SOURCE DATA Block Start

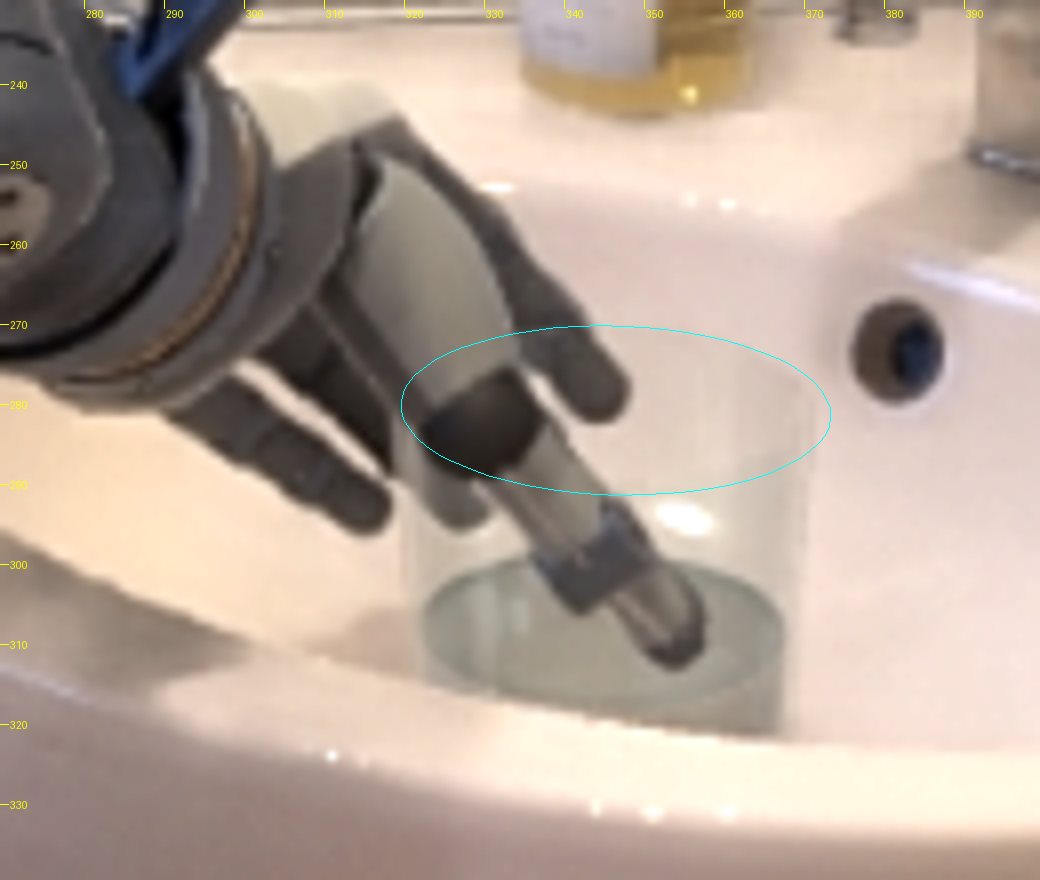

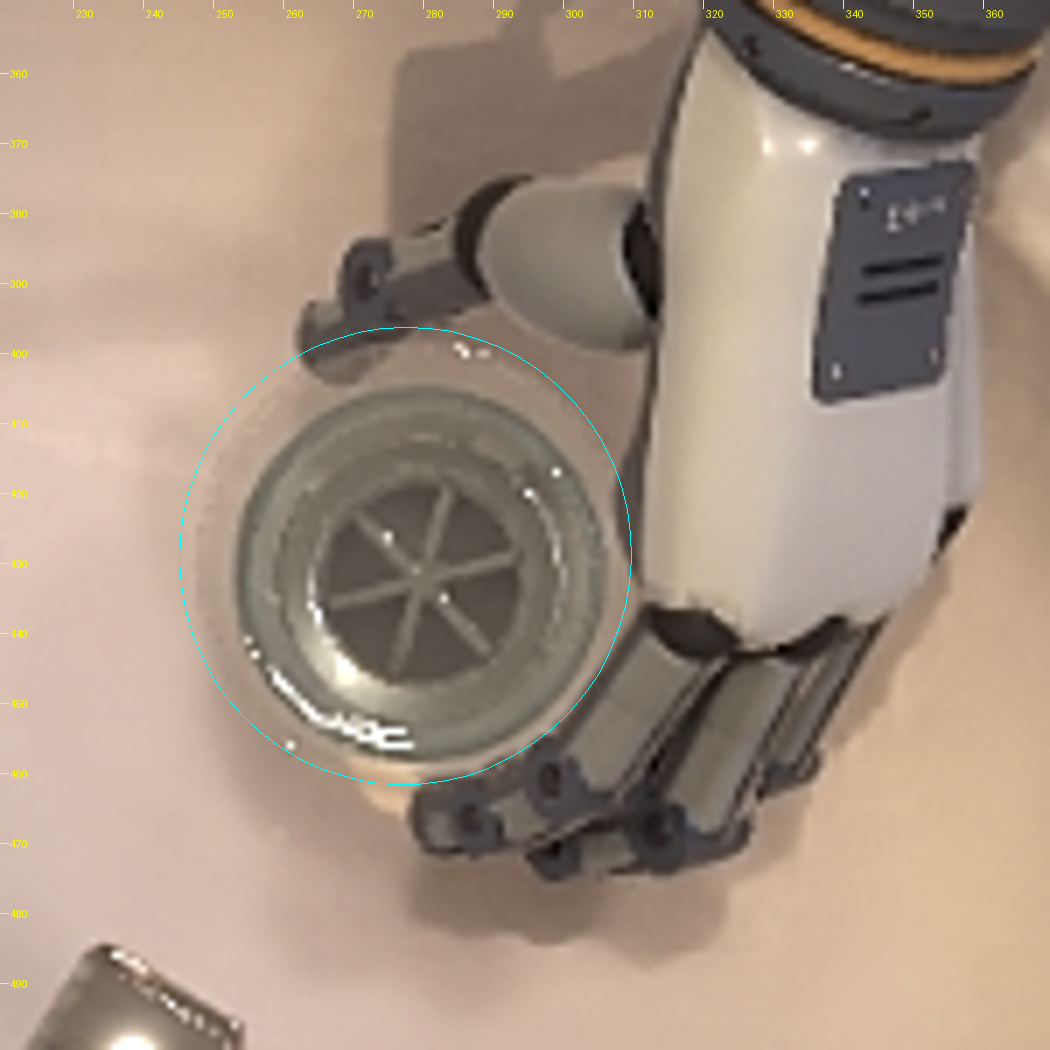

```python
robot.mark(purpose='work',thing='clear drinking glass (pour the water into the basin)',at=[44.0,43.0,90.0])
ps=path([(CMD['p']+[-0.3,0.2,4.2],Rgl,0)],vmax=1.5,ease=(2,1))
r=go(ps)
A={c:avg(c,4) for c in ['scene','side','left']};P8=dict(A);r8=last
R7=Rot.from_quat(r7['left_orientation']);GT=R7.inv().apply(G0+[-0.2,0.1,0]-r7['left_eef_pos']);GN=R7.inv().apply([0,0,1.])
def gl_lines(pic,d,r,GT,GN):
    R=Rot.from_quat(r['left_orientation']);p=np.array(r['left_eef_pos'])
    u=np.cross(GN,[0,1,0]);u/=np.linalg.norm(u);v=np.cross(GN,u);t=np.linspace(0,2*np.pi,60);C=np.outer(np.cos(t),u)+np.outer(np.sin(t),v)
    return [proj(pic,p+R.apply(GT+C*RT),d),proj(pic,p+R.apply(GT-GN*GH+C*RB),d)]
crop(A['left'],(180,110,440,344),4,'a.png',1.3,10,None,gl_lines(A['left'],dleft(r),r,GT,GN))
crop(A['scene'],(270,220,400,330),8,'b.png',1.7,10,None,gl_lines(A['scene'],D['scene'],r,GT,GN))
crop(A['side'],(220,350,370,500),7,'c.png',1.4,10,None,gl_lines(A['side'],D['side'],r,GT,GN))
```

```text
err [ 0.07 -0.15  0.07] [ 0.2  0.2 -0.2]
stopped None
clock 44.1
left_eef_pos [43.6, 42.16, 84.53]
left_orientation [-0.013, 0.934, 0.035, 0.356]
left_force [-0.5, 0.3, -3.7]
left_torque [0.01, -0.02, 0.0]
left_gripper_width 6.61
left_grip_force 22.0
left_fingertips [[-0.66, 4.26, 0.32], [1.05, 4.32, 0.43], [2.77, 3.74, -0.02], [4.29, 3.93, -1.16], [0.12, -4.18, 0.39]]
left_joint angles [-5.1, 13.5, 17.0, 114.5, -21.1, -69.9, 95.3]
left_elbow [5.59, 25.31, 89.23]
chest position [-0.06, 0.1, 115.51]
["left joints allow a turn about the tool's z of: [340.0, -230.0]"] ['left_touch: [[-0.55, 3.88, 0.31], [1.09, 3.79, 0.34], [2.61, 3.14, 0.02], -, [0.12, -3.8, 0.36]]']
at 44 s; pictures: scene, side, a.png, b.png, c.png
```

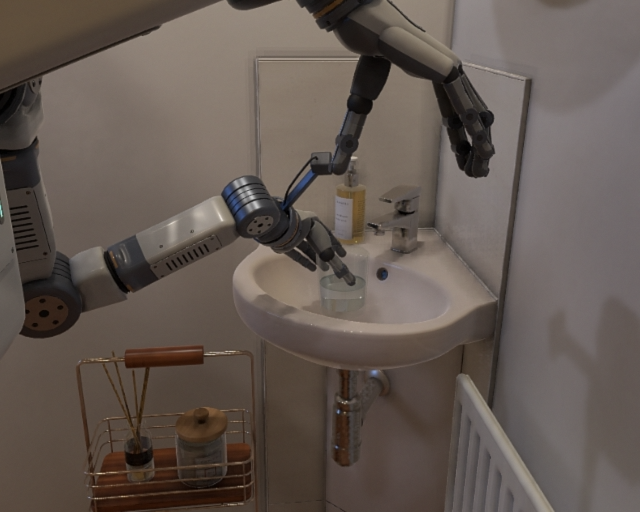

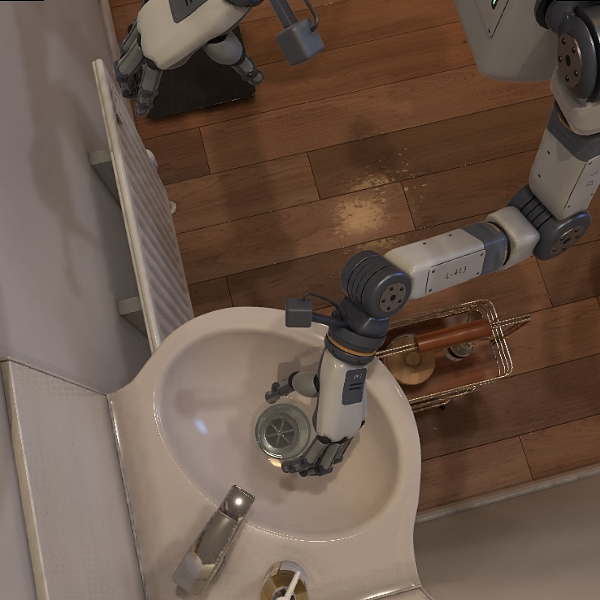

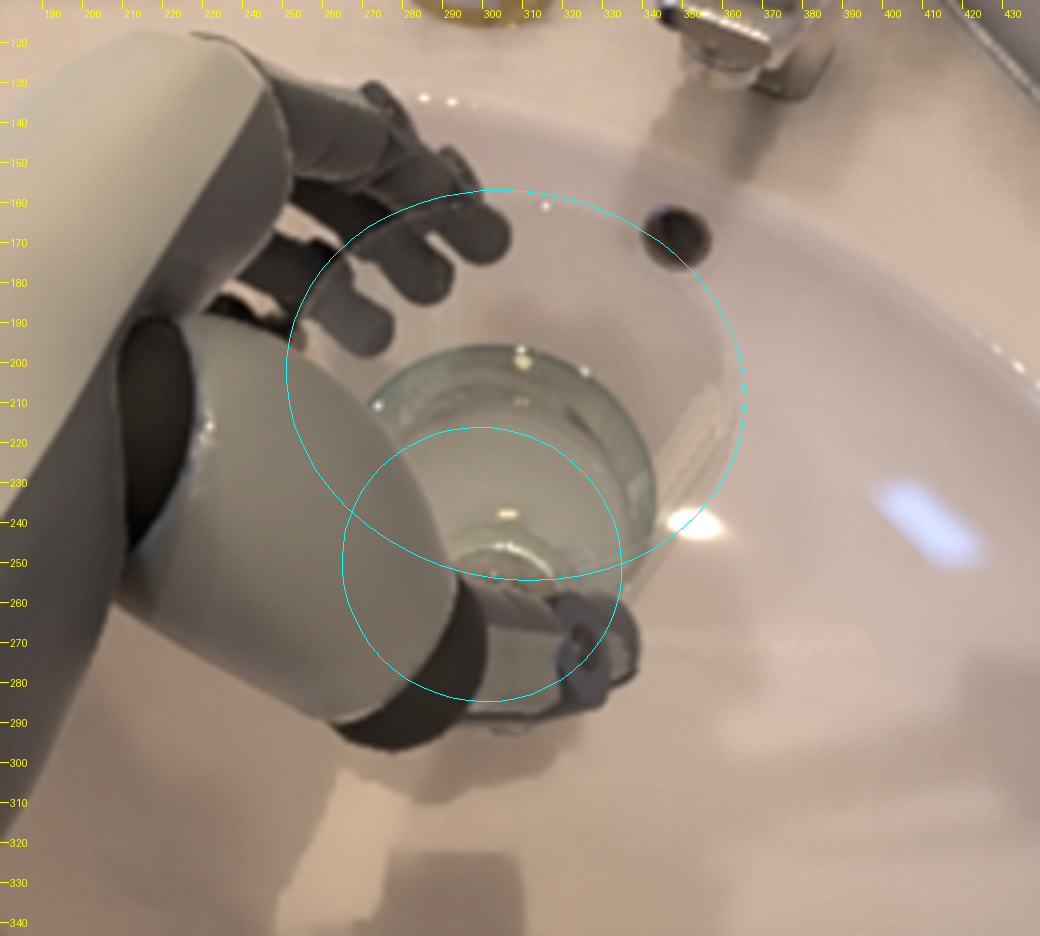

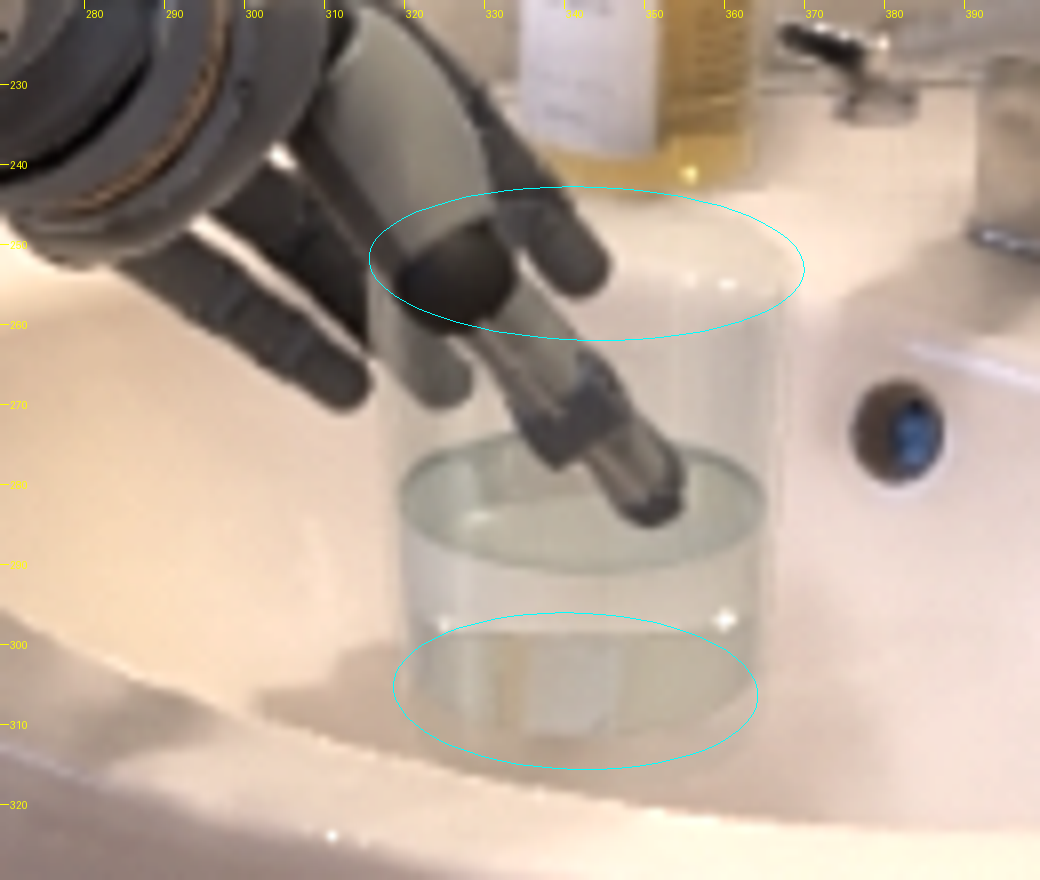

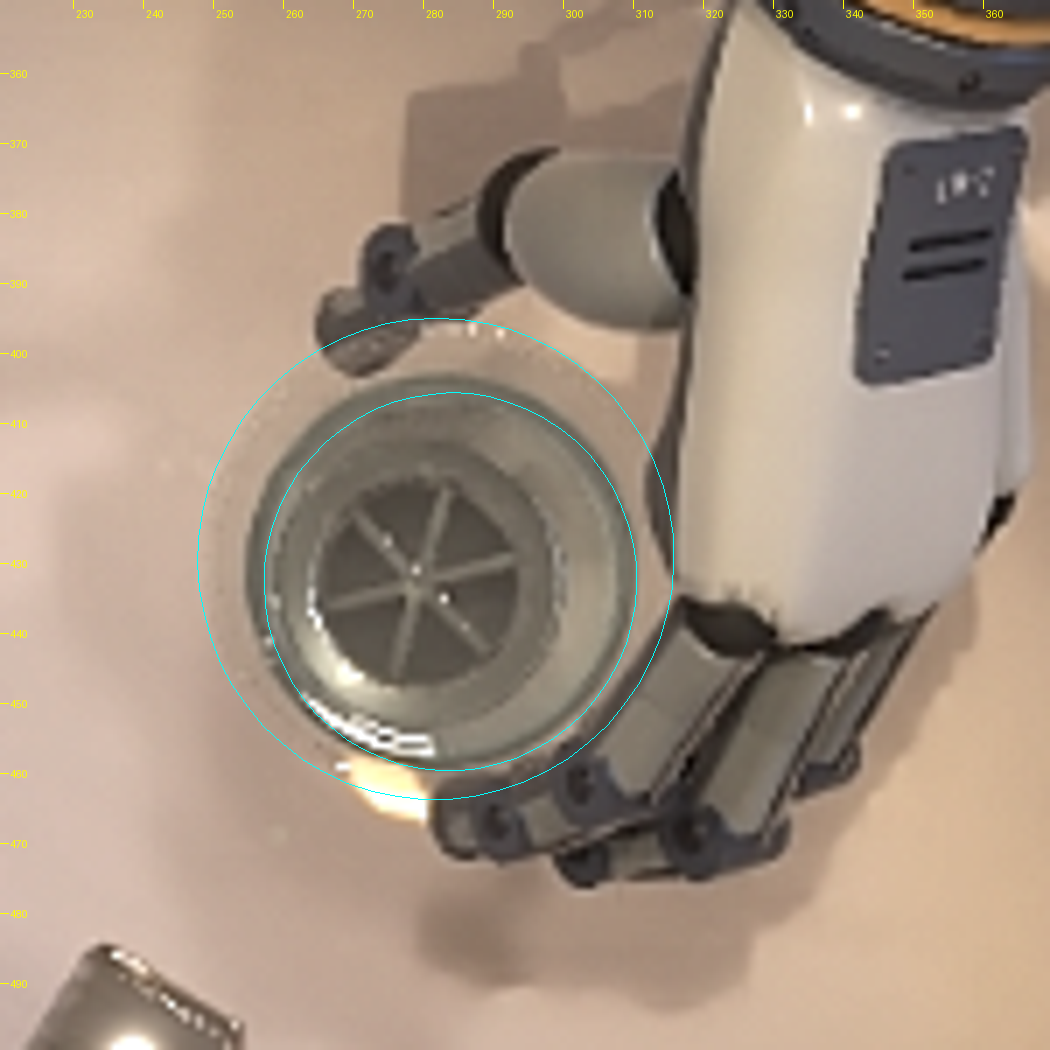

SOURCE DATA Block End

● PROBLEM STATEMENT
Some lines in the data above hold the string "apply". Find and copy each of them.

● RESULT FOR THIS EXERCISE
R7=Rot.from_quat(r7['left_orientation']);GT=R7.inv().apply(G0+[-0.2,0.1,0]-r7['left_eef_pos']);GN=R7.inv().apply([0,0,1.])
    return [proj(pic,p+R.apply(GT+C*RT),d),proj(pic,p+R.apply(GT-GN*GH+C*RB),d)]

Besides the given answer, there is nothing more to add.